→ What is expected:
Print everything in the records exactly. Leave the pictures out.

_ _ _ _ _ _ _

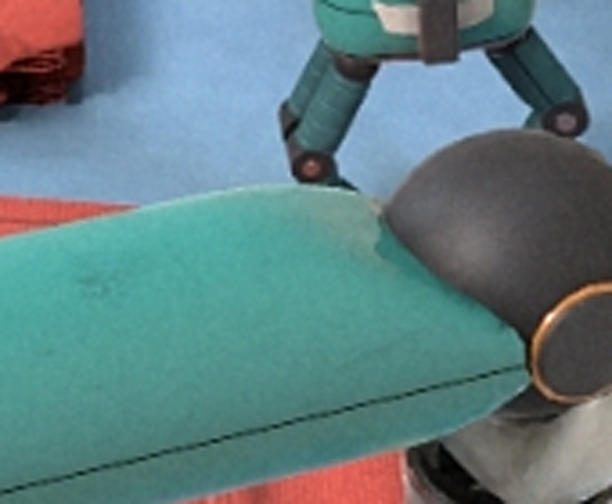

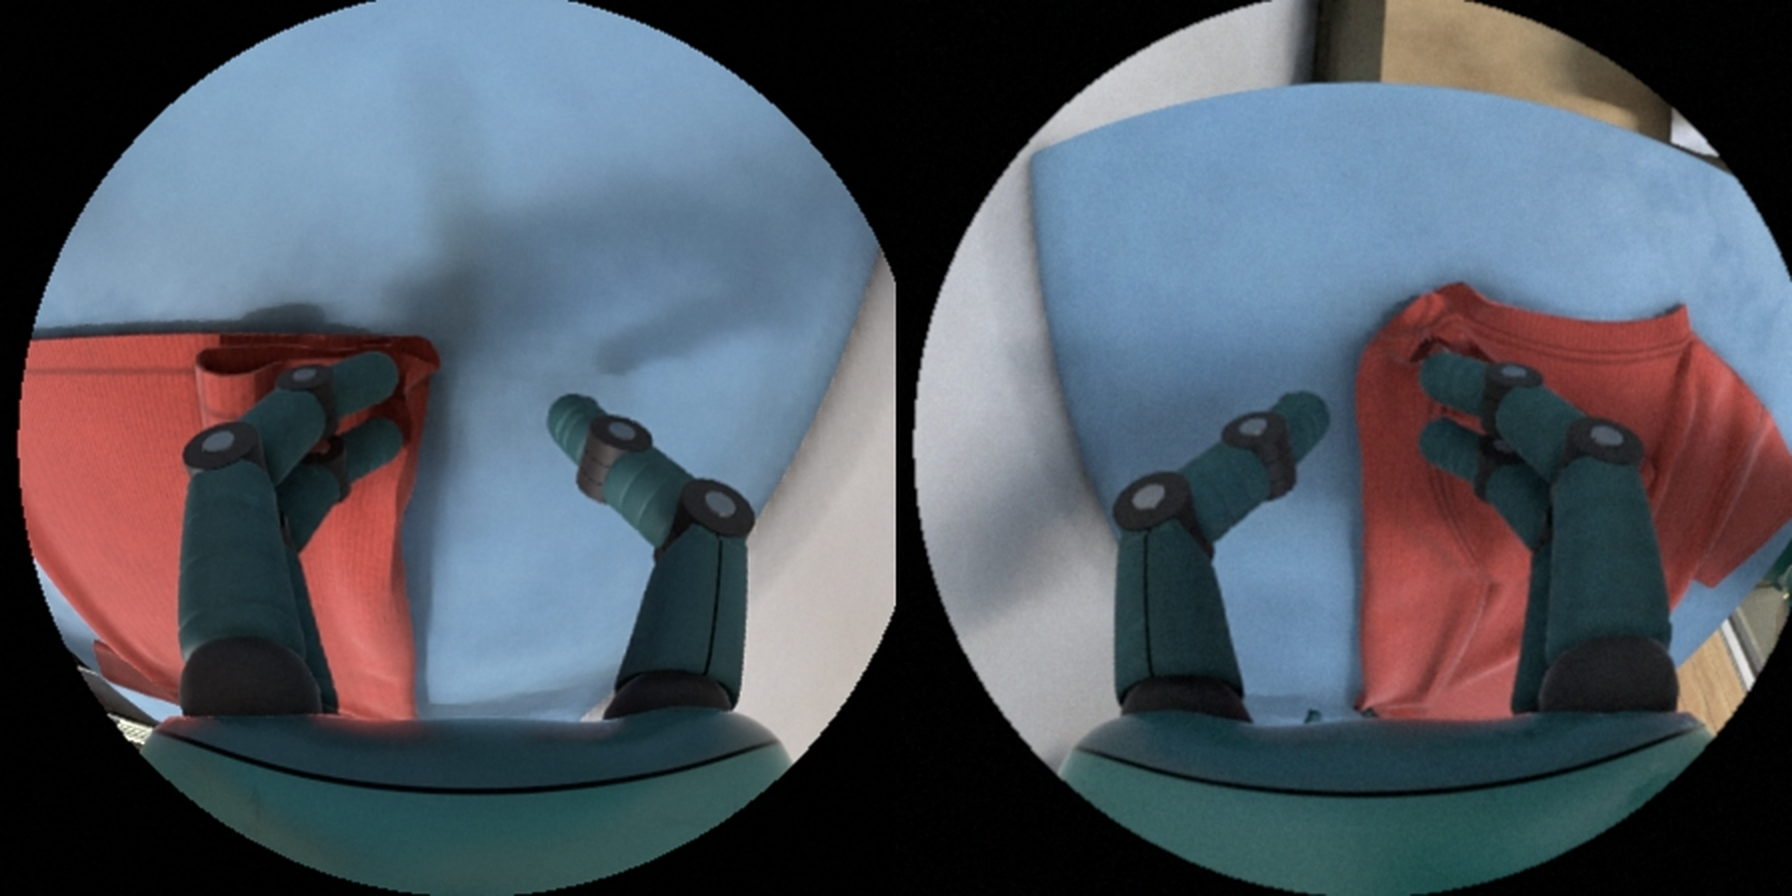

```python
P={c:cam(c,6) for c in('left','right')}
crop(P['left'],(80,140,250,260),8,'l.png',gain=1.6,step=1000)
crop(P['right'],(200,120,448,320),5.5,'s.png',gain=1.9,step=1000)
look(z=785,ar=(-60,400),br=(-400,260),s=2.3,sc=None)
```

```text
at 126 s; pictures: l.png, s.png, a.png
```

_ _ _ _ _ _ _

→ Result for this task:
```python
P={c:cam(c,6) for c in('left','right')}
crop(P['left'],(80,140,250,260),8,'l.png',gain=1.6,step=1000)
crop(P['right'],(200,120,448,320),5.5,'s.png',gain=1.9,step=1000)
look(z=785,ar=(-60,400),br=(-400,260),s=2.3,sc=None)
```

```text
at 126 s; pictures: l.png, s.png, a.png
```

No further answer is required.